Check out pcg-random.org for details on the PCG family of random number generators which provides a combination of features rarely seen on existing generators.

## CS Education + Functional Programming

### Sieve of Eratosthenes

“The Genuine Sieve of Eratosthenes” (PDF), *Journal of Functional Programming*, 19(1), January 2009, pp 95–106.

#### What's in the Paper

For more than 30 years, people used the following example to show the elegance of functional programming:

primes = sieve [2..] sieve (p : xs) = p : sieve [x | x <− xs, x ‘mod‘ p > 0]

People claimed that this code showed the Sieve of Eratosthenes; unfortunately however, it isn't that algorithm.

This paper shows

- Why this widely-seen implementation is not the Sieve of Eratosthenes (and is in fact an inefficient implementation of trial division);
- How an algorithm that
*is*the Sieve of Eratosthenes may be written in a*lazy functional*style; and - How our choice of data structure matters.

It also analyses time complexity of prime-finding methods described.

## CS Education + Psychology

### Classroom Climate

*Framing Classroom Climate for Student Learning and Retention in Computer Science*, Leicia Barker, Melissa O'Neill and Nida Kazim (PDF, SIGCSE 2014)

But several people who saw the SIGCSE talk, wanted to have the presentation slides.

#### What's in the Paper?

This paper is about some of the techniques I apply when teaching. The basic idea is that teachers also need to be applied psychologists, because our classrooms are a minefield of subtle influences. When we design classes, we can take account of framing effects and use them to create a better classroom experience.

## Generic Programming + Functional Programming

### Genetic Programming with SK-Combinators

“Functional Genetic Programming and Exhaustive Program Search with Combinator Expressions” (PDF), Forrest Briggs & Melissa O'Neill, KES Journal, 2008

#### What's in the Paper?

The field of generic programming often struggles with the problem of avoiding invalid programs. This paper shows that *combinator expressions* are a useful program representation for genetic programming, because they provide the expressive power of high-level strongly-typed functional programming languages while avoiding the problems of variables by eliminating them. Specifically, it shows that

- Combinator expressions can represent programs that introduce local variables, but the genetic operators to manipulate combinator expressions do not require special cases for variables;
- Generating combinator expressions is efficient compared to prior work on several problems (including even parity on N inputs, and devising representations and implementations for stacks and queues);
- Sometimes exhaustive enumeration of all possible programs is competitive with genetic programming; and,
- Some purportedly difficult GP problems become trivial to solve with exhaustive enumeration, given the constraints of types and well-formed programs.
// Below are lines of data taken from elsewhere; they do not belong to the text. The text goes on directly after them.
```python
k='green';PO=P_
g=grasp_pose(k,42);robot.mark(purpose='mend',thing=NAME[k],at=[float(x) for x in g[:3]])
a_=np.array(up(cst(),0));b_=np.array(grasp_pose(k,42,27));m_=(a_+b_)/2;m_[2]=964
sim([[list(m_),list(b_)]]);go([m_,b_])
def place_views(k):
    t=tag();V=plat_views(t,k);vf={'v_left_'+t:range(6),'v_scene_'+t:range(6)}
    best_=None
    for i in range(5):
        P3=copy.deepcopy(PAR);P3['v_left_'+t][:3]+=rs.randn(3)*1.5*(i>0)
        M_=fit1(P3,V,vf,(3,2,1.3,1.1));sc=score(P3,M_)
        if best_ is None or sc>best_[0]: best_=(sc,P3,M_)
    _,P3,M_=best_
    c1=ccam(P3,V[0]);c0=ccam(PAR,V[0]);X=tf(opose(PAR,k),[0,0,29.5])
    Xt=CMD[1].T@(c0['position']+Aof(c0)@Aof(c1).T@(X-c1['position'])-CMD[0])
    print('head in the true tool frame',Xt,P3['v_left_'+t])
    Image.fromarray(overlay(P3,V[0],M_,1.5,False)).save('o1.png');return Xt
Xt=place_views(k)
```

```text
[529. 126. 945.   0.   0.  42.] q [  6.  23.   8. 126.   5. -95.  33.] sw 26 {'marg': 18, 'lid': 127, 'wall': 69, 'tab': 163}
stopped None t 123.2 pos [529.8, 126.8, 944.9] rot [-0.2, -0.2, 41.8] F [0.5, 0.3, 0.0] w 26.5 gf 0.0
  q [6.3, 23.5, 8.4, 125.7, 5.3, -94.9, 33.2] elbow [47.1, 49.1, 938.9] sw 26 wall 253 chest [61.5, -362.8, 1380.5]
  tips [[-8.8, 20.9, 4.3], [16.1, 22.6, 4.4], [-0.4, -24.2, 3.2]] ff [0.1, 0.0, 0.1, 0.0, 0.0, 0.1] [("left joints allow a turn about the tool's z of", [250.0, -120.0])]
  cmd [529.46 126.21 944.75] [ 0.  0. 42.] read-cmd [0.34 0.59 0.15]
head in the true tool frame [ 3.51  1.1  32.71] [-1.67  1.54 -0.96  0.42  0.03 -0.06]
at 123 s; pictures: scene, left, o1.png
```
## Parallelism, Concurrency, etc.

Parallelism and concurrency are hard. If we can make it easier, that'd be great.

### Observationally Cooperative Multithreading

“Observationally Cooperative Multithreading”, Christopher A. Stone, Melissa E. O'Neill, and the student OCM team OOPSLA '11, (PDF, 2 pages)

But you should really read this much longer version of the paper (PDF, 16 pages).

#### What is OCM?

Observationally Cooperative Multithreading (OCM) is a new approach to shared-memory parallelism. It addresses a key problem of mainstream concurrency control mechanisms—they can be prohibitively hard to reason about and debug. Programmers using OCM simply write code as if they were using the cooperative multithreading model (CM) for uniprocessors. The underlying OCM implementation then optimizes execution—running threads in parallel when possible - in such a way that the results are consistent with CM. In addition to providing easier reasoning and debugging, OCM is also highly adaptable in terms of its underlying concurrency-control mechanism. Programmers using OCM have the capability to take a finished program and choose the strategy (e.g., locks or transactions) that provides optimal performance.